Error to Court of Insolvency.
Tbe action below was to appropriate the property right of the defendant in a street upon which its lands abut, for the purpose of constructing and operating a switch-track along and upon the street.
One question—whether there was error in the charge, as to the nature and the extent of the property right of an abutting land owner. in a street—was reserved for consideration. All other questions were disposed of at the hearing.
*573Highways were primarily intended for public travel and transportation. But the growing necessities of dense population and of congested business in large towns and cities have led to many public uses of municipal highways that were not originally in actual contemplation, though they are deemed to have been within legal contemplation; and I take it to be the law today that the rights of the public in municipal highways include any and all public uses thereof that are not inconsistent with the uses originally intended. In the nature of things, this enlargement of the uses that the public may rightfully make of municipal highways must go on; and the number and variety of these authorized uses must all the while be more or less indeterminate. They never can be completely catalogued, because we can not say what other public needs may arise to justify additional uses. This brief and compendious statement outlines the rights of the public in municipal highways.
But these rights are not exclusive. Abutting land owners have rights in the highway; and these rights, unlike the public uses, are definite and determinate. They are, the right of access, of light, and of air. These rights arise with the creation of the highway, regardless of the mode of its establishment, and are appendant to the abutting lands; and these are all the rights that have been established by authoritative decisions, as belonging to the owner of abutting lands.
In addition to these private rights or easements, the owner of abutting lands often makes private use of lands within the highway. These private uses may be surface, super-surface, or sub-surface uses; but they rest upon mere license or permission or acquiescence of the public authorities. They are not rights, but privileges, and must give way to any legitimate public use, when required. Elster v. Springfield, 49 O. S., 82.
Only one of these private rights—that of access, or of ingress and egress—was involved in the trial of this case. It was this right of the defendant that the plaintiff sought to appropriate.
In the charge the court, instead of defining the property rights of the defendant in. the street upon which its lands abut, defined in part only the rights of the public in the street, and then said:
*574“Beyond the nse of the street for street purposes, the public can not go; beyond that, all else is private right, belonging to an abutter. In other words, the abutter retains the right' to make such use of the street, for private purposes, as are not in-' consistent with its use by the public for street purposes. And he may exercise such rights in any manner not inconsistent with the public right. If the right which the abutter seeks to exercise is, or hereafter becomes, an interference with or menace to the right of the public, he must conform to such public use; but until required to give way to a public use, he may use the street for his own private purposes, subject to reasonable regulation. * * * As the uses of the public increase, the rights of the abutter diminishes. * * * You will, therefore, have to determine what is the extent of the use which is now made of this street by the public; then, taking into consideration all the surroundings, what use will probably be made of it in the immediate future, and after the laying of this track? How seriously will the exercise, by the railroad company, of the rights acquired by this suit interfere with the rights of the abutting owner?”
The trial judge but ill-defined the public street uses, and he then told the jury that all other uses, not inconsistent with street uses, belonged to the owner of the abutting lands; and he did not otherwise define the defendant’s rights in the street.

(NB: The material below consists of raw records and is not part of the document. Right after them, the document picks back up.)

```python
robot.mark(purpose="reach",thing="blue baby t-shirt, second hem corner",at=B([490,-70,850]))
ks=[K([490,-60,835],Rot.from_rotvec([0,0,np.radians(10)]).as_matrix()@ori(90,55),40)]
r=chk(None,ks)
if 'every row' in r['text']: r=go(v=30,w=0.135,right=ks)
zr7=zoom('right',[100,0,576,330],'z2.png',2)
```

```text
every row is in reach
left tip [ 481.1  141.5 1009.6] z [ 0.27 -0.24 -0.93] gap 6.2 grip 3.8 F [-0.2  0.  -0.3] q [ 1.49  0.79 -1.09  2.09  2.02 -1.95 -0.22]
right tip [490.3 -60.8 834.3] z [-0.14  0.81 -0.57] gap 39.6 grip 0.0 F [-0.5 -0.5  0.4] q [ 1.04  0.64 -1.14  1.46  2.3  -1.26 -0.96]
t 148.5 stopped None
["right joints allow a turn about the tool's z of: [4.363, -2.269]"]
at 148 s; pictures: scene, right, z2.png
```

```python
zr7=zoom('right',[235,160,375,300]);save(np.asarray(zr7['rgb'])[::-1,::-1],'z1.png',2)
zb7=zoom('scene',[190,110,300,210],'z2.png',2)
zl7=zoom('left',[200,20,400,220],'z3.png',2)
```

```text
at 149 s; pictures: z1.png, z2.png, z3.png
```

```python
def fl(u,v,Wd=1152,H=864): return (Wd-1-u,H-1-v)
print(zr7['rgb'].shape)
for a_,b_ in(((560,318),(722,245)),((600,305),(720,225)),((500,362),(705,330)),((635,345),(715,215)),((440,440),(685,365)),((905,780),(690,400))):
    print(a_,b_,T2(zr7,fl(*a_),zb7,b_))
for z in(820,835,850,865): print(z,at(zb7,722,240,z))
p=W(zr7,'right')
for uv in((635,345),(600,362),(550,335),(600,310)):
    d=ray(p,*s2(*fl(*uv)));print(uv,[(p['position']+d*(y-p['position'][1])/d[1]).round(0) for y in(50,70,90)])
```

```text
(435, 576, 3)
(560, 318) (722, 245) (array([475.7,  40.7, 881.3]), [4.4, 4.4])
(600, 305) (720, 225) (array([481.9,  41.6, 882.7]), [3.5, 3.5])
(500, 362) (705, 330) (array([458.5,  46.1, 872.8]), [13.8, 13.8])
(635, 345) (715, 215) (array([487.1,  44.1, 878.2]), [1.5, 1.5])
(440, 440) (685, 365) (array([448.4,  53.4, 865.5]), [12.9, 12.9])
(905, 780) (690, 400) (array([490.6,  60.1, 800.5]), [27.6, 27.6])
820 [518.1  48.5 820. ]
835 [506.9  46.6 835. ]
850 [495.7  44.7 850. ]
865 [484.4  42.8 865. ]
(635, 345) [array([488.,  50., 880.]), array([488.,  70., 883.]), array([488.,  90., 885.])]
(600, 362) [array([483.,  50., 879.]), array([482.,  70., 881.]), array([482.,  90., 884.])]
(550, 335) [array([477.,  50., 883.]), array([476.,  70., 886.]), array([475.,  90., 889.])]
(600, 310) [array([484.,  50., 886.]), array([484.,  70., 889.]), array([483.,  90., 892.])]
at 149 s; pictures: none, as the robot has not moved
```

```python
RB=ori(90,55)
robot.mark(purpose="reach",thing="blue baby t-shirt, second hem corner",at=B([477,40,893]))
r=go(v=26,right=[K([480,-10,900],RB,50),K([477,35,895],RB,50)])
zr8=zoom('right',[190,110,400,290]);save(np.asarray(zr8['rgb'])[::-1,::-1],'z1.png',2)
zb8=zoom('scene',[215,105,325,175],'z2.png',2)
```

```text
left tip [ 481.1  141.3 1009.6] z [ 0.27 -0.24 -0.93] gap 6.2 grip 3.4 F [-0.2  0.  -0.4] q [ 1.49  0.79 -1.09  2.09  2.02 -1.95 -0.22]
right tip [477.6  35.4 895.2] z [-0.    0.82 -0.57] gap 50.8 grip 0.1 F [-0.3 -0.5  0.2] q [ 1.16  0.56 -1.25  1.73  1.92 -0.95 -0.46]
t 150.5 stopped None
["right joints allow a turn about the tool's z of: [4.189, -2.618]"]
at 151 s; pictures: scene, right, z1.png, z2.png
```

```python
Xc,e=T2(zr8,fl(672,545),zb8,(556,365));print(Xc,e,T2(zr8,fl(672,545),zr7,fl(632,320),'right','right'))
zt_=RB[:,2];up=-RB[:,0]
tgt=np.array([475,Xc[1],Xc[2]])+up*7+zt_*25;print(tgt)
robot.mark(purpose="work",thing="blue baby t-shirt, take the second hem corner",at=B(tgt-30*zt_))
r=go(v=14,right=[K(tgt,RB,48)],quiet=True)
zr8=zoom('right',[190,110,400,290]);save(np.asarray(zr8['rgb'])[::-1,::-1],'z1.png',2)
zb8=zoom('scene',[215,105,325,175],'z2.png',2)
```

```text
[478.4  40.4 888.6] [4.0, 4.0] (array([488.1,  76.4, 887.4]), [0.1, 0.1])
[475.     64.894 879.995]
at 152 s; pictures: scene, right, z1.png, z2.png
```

He further told the jury that “as the use of the public increases, the rights of the abutter diminish.” This could no.t be so, except as to uses made by mere license or acquiescence of the public; for the juristic rights—the property rights—of the land owner are as inviolate by the public authorities as by the railway company. The court failed to define the property right of the defendant’ that was involved, failed to distinguish between, this juristic right and mere privileges in the street, and in effect instructed the jury to compensate the defendant for loss of mere privileges, for which it had no legal right to compensation:
For these errors, the judgment of the trial court is reversed.